Population (December 18th 2024)
- • Total: 985,059
- • Density: 3,624.6/km^{2} (9,387.7/sq mi)
- Time zone: UTC+9 (Japan Standard Time)
- - Tree: Zelkova serrata
- – Flower: Nelumbo nucifera
- – Bird: Little tern
- Phone number: 043-245-5111
- Address: 1-1 Chiba-minato, Chūō-ku, Chiba-shi 260-8722
- Website: https://www.city.chiba.jp/

= Chiba (city) =

Chiba (千葉市, Chiba-shi) is the capital city of Chiba Prefecture, Japan. It sits about 40 km east of the centre of Tokyo on Tokyo Bay. The city became a government-designated city in 1992. In March 2025, its population was 983,045, with a population density of 3,617 people per km^{2}. The city has an area of 271.77 sqkm.

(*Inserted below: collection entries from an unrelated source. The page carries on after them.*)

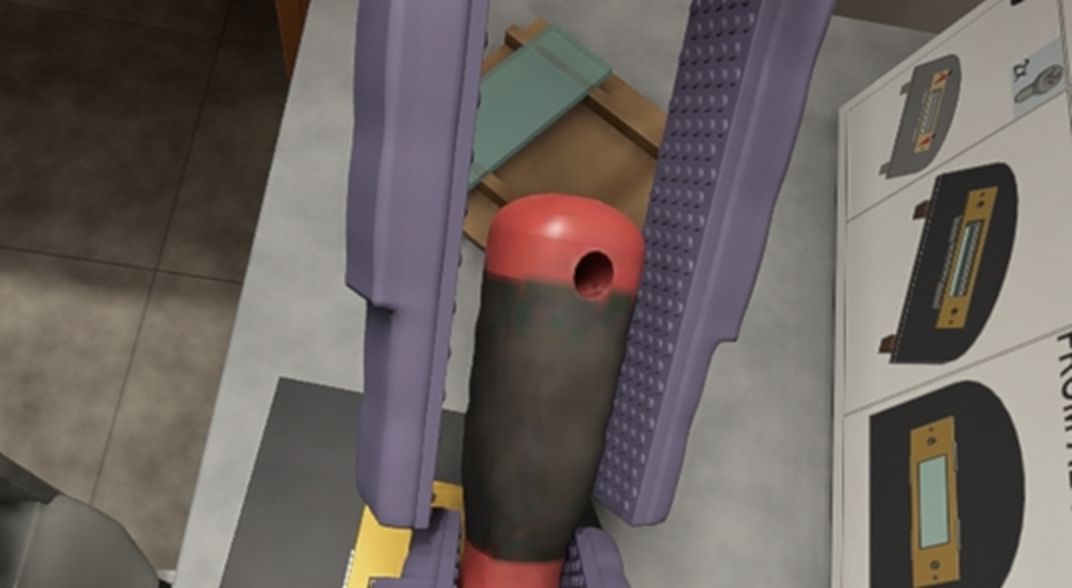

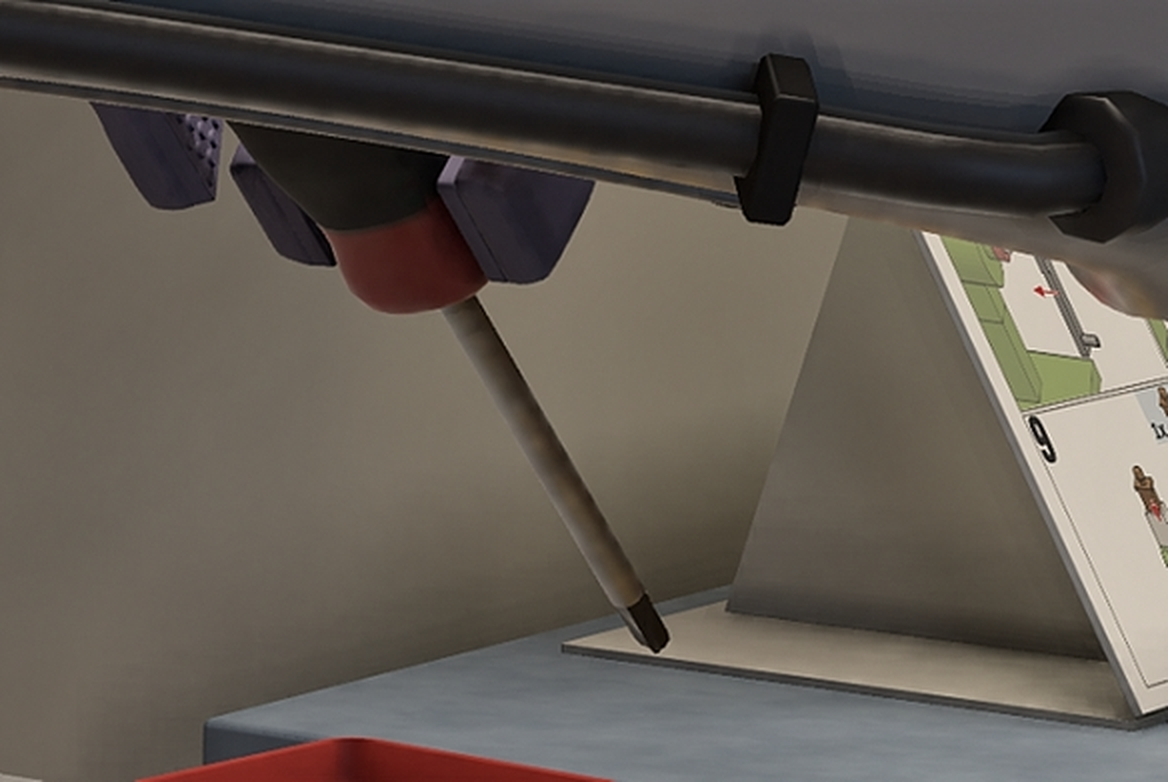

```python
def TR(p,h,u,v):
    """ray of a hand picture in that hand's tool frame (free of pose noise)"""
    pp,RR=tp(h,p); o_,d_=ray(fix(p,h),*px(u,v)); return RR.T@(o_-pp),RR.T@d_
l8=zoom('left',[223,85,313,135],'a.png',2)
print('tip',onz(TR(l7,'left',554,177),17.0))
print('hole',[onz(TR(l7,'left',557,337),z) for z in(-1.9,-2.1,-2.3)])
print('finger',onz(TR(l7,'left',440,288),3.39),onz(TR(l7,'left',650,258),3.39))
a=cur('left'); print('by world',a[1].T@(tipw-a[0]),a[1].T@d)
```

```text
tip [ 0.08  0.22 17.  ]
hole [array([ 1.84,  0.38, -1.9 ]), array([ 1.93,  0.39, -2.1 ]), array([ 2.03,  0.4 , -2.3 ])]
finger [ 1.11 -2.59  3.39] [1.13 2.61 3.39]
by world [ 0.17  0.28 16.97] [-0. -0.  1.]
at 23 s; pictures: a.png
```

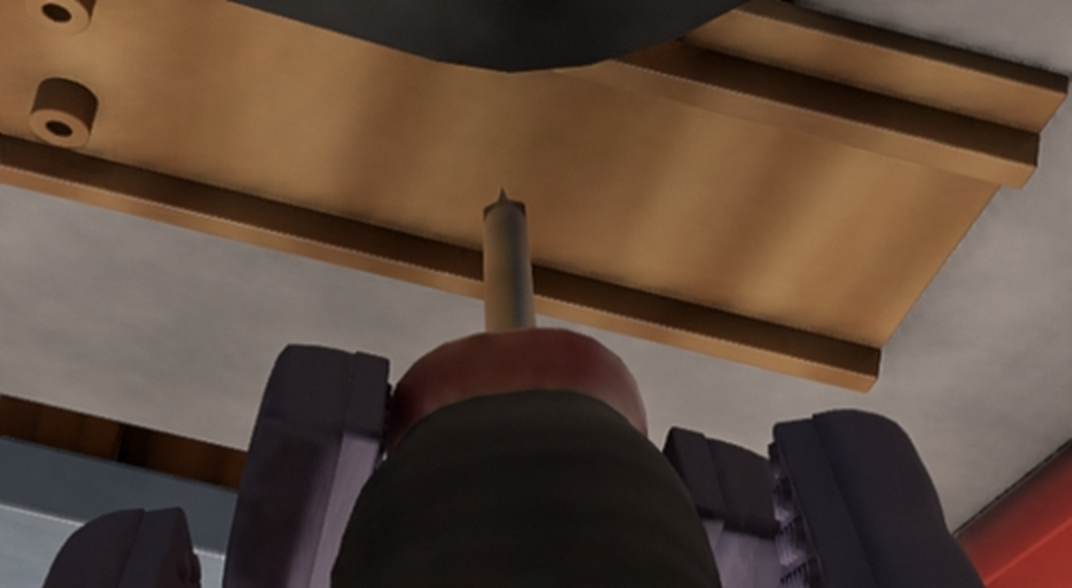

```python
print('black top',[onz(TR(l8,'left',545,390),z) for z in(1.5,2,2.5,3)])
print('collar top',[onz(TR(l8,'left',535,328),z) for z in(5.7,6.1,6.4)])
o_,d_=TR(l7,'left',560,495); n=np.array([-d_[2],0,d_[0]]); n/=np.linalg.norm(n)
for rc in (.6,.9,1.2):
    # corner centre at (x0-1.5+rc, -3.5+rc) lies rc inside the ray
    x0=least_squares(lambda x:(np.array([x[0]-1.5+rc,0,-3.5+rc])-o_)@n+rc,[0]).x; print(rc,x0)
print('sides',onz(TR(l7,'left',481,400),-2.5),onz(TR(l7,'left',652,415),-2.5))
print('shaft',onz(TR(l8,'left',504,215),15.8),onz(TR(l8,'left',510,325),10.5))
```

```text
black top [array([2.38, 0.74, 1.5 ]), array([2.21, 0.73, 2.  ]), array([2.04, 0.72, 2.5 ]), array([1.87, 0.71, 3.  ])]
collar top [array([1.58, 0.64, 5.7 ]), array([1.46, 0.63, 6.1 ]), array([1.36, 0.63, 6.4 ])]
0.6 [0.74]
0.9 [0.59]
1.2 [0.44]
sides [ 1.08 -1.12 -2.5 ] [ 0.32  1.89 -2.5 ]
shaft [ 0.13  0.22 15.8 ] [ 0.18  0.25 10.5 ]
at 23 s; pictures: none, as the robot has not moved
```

Chiba City is one of the Kantō region's primary seaports, and is home to Chiba Port, which handles one of the highest volumes of cargo in Japan. Much of the city is residential, although there are many factories and warehouses along the coast. There are several major urban centres in the city, including Makuhari, a prime waterfront business district in which Makuhari Messe is located, and Central Chiba, in which the prefectural government office and the city hall are located.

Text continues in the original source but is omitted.